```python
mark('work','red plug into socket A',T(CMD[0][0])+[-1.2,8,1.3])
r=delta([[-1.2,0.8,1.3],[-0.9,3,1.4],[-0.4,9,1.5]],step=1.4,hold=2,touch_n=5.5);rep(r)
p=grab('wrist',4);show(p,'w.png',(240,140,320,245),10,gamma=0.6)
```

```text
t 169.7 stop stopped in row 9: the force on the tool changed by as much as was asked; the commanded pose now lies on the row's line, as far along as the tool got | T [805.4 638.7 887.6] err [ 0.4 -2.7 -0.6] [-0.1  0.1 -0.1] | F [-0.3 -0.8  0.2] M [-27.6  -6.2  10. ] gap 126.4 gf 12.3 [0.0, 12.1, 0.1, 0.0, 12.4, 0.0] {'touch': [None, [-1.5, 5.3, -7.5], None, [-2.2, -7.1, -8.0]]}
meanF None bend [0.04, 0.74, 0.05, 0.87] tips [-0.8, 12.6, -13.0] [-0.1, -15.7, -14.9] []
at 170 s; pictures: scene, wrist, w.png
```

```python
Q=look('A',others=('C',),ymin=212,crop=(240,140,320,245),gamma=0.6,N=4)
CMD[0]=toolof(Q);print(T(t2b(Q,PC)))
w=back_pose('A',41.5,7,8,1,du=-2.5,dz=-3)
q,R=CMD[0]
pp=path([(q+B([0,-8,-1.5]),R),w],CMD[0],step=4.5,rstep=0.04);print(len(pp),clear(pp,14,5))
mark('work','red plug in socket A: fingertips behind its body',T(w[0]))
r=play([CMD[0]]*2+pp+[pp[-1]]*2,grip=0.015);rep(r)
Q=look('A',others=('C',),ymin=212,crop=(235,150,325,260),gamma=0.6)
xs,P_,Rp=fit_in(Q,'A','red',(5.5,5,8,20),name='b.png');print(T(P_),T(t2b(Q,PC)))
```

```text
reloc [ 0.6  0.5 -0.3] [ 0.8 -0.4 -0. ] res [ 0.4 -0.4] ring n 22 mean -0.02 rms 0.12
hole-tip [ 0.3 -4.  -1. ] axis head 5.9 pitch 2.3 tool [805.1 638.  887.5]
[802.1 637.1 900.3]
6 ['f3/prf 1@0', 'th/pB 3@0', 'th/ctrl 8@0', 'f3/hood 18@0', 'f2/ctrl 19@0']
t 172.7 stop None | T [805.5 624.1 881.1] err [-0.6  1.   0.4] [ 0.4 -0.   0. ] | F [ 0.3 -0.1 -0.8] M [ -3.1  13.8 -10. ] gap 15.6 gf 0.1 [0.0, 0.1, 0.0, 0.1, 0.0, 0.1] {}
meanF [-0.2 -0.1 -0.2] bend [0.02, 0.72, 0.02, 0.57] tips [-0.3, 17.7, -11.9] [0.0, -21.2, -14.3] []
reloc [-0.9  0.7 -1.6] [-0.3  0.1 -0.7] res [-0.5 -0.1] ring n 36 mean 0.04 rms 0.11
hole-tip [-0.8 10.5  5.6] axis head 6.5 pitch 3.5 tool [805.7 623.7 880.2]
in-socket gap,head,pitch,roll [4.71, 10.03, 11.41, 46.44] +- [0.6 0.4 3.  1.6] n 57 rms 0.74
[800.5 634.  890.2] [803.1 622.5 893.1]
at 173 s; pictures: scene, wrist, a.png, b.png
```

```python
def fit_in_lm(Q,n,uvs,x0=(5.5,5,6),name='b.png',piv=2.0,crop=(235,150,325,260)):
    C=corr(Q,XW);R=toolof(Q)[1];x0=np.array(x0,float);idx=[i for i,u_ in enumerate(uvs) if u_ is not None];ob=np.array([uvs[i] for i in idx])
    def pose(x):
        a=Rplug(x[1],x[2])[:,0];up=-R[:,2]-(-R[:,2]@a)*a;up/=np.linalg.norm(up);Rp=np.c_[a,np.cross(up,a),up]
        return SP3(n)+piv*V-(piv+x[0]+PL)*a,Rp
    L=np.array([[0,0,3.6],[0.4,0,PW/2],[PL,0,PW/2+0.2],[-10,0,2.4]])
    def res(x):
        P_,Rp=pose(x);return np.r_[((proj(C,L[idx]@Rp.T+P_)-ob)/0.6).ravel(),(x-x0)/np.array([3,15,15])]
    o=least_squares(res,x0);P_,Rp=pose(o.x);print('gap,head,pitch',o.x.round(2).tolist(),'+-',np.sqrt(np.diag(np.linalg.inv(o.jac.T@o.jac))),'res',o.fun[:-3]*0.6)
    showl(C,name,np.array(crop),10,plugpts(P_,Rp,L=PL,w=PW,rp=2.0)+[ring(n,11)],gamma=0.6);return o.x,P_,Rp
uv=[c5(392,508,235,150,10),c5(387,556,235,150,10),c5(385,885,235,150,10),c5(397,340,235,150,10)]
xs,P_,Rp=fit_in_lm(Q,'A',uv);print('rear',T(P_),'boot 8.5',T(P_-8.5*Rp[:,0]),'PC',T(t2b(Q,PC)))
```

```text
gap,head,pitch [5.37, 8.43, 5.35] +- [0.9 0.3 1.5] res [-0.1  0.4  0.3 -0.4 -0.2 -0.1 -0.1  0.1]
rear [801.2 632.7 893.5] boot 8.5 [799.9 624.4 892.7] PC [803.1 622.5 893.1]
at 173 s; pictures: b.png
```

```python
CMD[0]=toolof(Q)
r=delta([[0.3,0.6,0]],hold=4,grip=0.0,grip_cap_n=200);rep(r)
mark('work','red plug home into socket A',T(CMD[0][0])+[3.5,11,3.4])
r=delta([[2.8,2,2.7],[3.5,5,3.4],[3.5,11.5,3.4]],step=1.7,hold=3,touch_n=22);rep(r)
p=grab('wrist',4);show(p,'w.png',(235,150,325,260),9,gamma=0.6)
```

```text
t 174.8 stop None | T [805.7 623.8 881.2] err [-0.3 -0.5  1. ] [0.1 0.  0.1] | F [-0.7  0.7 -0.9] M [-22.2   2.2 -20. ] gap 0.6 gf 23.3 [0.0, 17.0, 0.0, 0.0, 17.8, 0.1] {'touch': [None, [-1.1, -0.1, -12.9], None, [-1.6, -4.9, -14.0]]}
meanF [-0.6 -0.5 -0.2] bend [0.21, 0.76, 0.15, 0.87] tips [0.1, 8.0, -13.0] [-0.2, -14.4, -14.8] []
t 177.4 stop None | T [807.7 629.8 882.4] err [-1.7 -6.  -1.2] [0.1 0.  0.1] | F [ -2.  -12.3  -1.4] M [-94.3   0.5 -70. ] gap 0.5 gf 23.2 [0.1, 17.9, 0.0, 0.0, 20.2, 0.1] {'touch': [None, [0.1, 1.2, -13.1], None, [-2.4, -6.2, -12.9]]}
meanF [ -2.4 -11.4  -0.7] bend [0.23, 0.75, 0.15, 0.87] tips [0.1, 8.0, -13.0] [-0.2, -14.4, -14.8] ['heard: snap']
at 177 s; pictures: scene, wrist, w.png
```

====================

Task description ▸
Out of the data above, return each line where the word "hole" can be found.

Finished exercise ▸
hole-tip [ 0.3 -4.  -1. ] axis head 5.9 pitch 2.3 tool [805.1 638.  887.5]
hole-tip [-0.8 10.5  5.6] axis head 6.5 pitch 3.5 tool [805.7 623.7 880.2]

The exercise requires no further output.